Tunisia isn’t a migrant transit country – yet
Although Libya’s drop in migrants isn’t related to Tunisia’s increase, policy is needed on the issue. By Matt Herbert and Max Gallien
First published by ISS Today
The nature of migration from Africa to Europe across the Mediterranean is changing. Some sub-Saharan African migrants are adjusting their routes due to dangers in Libya, and Tunisian migrants are leaving their country in greater numbers than before. These trends are however unconnected.
Few sub-Saharan migrants pass through Tunisia heading for Europe, but Tunisia could nevertheless face the issue of transit migration in future. To prepare for this, the country urgently needs a strategic, comprehensive and open policy debate on how it will handle the issue.
Over the past year, the number of irregular migrants intercepted by the Italian Ministry of Interior has fallen. A total of 94,802 migrants were recorded in the first seven months of 2017, but only 18,510 arrived during the same period in 2018.
The cause of this decline lies in western Libya, where agreements to limit migration were struck between European states, local militias and local smuggling networks.
While the number of migrants departing Libya has dropped, the number of those leaving Tunisia’s shores for Italy has increased to levels not seen since 2011. In a few weeks in 2017, more people took to the seas than in 2015 and 2016 combined.
So far this year, Italian and Tunisian authorities have intercepted at least 6 800 migrants coming from the country. Tunisian nationals comprise a fifth of total migration across the central Mediterranean.

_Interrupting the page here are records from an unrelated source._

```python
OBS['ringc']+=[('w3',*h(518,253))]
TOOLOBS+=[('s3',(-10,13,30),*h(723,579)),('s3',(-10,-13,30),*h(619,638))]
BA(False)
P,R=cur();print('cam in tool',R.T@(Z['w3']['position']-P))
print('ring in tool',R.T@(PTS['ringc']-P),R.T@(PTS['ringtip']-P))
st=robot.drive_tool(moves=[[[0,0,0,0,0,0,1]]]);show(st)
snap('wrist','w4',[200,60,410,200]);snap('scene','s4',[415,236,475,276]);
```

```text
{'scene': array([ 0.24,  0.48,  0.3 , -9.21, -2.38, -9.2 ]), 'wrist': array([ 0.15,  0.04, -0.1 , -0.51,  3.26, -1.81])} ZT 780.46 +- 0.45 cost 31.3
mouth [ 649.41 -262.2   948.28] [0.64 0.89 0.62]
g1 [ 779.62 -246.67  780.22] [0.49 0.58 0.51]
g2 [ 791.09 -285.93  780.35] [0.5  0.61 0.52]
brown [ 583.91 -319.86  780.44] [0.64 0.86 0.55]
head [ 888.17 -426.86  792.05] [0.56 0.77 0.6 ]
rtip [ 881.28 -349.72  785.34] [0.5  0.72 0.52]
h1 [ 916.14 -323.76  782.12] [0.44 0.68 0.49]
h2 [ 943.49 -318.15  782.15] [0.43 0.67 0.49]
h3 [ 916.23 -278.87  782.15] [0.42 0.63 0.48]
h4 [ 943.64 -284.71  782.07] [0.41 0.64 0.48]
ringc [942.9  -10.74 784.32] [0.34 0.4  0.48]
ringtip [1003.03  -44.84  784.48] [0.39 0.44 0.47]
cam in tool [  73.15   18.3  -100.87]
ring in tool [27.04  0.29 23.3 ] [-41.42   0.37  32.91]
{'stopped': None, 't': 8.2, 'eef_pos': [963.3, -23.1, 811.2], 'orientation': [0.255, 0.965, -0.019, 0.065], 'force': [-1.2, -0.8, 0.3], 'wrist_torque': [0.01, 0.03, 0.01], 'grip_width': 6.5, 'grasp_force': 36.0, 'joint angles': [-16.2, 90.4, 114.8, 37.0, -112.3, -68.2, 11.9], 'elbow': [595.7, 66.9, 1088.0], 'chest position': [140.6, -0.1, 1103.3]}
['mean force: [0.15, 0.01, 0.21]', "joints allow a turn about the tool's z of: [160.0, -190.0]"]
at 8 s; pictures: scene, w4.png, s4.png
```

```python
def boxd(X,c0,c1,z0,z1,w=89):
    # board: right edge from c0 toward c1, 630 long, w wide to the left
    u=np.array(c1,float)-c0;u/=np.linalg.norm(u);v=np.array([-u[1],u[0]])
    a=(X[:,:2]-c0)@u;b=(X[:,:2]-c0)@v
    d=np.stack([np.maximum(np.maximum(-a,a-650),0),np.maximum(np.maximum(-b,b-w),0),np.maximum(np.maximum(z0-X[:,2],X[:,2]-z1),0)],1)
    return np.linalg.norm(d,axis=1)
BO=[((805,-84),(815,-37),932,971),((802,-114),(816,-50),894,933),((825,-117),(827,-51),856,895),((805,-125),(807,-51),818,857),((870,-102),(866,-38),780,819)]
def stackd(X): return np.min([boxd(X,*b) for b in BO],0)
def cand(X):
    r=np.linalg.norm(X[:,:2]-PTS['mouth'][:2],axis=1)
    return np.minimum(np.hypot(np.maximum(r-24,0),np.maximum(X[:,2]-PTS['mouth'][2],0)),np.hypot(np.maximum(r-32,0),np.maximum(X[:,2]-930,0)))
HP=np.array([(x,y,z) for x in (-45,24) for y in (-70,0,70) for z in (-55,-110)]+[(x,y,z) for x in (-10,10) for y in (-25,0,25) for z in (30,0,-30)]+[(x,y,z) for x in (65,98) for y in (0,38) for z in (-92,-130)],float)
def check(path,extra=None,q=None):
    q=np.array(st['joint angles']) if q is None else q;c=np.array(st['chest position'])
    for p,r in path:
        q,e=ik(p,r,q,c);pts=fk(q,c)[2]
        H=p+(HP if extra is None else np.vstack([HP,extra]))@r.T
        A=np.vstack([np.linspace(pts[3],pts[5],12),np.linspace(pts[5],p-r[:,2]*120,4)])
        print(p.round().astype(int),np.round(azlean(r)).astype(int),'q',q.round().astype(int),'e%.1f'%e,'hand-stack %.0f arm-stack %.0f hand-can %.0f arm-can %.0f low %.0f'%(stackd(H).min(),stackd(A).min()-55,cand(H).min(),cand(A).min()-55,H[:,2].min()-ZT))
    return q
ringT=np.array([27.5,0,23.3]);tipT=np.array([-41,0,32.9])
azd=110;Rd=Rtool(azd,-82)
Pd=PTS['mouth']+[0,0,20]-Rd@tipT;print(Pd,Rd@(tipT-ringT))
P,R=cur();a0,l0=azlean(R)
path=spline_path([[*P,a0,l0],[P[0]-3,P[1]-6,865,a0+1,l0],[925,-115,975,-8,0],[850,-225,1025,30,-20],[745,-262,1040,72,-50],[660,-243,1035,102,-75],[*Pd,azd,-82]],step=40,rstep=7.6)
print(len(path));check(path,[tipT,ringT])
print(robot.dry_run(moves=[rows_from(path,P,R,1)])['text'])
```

The geographic proximity of these two phenomena has created a perception that they are linked – that the increase in migration out of Tunisia represents a displacement of sub-Saharan migrants from Libya. However, this is not the case.
Most migrants moving from Tunisia to Italy are Tunisians. To date, Tunisian authorities have arrested 3,243 irregular migrants, 2,952 of whom were Tunisian. Only 208 were citizens of sub-Saharan African countries. When sub-Saharan migrants are encountered at sea, they tend to be aboard boats filled with Tunisians. There is little indication that smuggling networks focusing primarily on sub-Saharan Africans have emerged in Tunisia.
There is also little indication that sub-Saharan migrants from Libya are attempting to come into Tunisia in large numbers. Tunisian authorities do intercept some groups of irregular migrants coming from Libya and Algeria. However, the groups are small – typically two to 10 people – and their arrival is intermittent rather than routine.
The limited use of Tunisia by foreign migrants as a transit point to Europe despite a rapidly increasing domestic migration wave is probably due to three factors. First, the number of irregular migrants already in Tunisia is fairly small, believed to be far below the 100,000 migrants in Algeria or 50,000 in Morocco.
This has probably limited the number of people who could engage with Tunisian human smuggling networks as the volume of boats departing from Tunisia has risen. For a large number of non-Tunisian migrants to depart from Tunisia, they would first have to make it into the country.
This leads to the second factor: it’s hard for foreign migrants to enter Tunisia clandestinely. Tunisia’s government has adopted a comprehensive approach to buttressing its border security.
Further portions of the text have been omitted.